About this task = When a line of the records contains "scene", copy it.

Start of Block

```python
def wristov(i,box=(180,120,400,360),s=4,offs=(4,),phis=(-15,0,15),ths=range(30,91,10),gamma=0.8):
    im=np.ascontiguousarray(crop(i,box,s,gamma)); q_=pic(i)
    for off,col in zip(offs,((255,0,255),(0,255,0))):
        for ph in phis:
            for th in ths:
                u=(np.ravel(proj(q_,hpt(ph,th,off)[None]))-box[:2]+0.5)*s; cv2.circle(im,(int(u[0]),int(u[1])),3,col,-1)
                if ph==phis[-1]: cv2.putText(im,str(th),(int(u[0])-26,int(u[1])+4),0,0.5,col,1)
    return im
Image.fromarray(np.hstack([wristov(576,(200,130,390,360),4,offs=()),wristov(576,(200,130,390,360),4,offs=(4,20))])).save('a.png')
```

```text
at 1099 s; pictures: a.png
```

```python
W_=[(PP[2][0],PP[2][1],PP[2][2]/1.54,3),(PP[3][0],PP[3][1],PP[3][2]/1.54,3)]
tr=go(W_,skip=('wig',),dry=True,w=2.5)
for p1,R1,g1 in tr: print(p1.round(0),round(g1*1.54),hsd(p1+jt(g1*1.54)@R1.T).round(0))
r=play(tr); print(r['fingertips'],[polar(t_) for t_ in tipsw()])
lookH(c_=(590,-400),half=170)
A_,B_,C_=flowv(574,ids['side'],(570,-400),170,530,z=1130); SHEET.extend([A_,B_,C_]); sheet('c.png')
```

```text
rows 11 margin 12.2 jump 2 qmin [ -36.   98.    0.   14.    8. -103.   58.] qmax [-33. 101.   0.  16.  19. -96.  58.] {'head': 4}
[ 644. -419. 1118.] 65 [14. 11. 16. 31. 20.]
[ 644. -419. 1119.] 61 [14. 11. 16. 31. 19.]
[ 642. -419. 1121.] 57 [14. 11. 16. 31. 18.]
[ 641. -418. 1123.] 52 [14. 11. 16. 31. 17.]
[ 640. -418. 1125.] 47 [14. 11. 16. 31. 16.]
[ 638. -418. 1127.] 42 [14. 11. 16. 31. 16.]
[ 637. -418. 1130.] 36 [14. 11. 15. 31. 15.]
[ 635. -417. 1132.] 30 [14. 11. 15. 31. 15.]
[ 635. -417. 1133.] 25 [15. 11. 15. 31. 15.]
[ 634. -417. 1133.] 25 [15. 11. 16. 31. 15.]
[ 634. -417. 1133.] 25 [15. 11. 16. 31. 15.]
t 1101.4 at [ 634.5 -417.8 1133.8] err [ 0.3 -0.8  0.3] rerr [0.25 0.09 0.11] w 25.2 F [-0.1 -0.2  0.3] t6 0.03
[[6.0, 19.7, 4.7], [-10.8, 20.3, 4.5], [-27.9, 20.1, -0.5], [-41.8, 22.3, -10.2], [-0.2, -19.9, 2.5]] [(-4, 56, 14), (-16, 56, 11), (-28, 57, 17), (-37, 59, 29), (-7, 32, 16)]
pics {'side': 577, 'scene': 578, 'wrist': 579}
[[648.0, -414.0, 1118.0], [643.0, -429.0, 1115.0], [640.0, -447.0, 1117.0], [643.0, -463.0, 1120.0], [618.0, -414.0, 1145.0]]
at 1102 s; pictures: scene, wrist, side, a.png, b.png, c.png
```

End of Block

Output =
pics {'side': 577, 'scene': 578, 'wrist': 579}
at 1102 s; pictures: scene, wrist, side, a.png, b.png, c.png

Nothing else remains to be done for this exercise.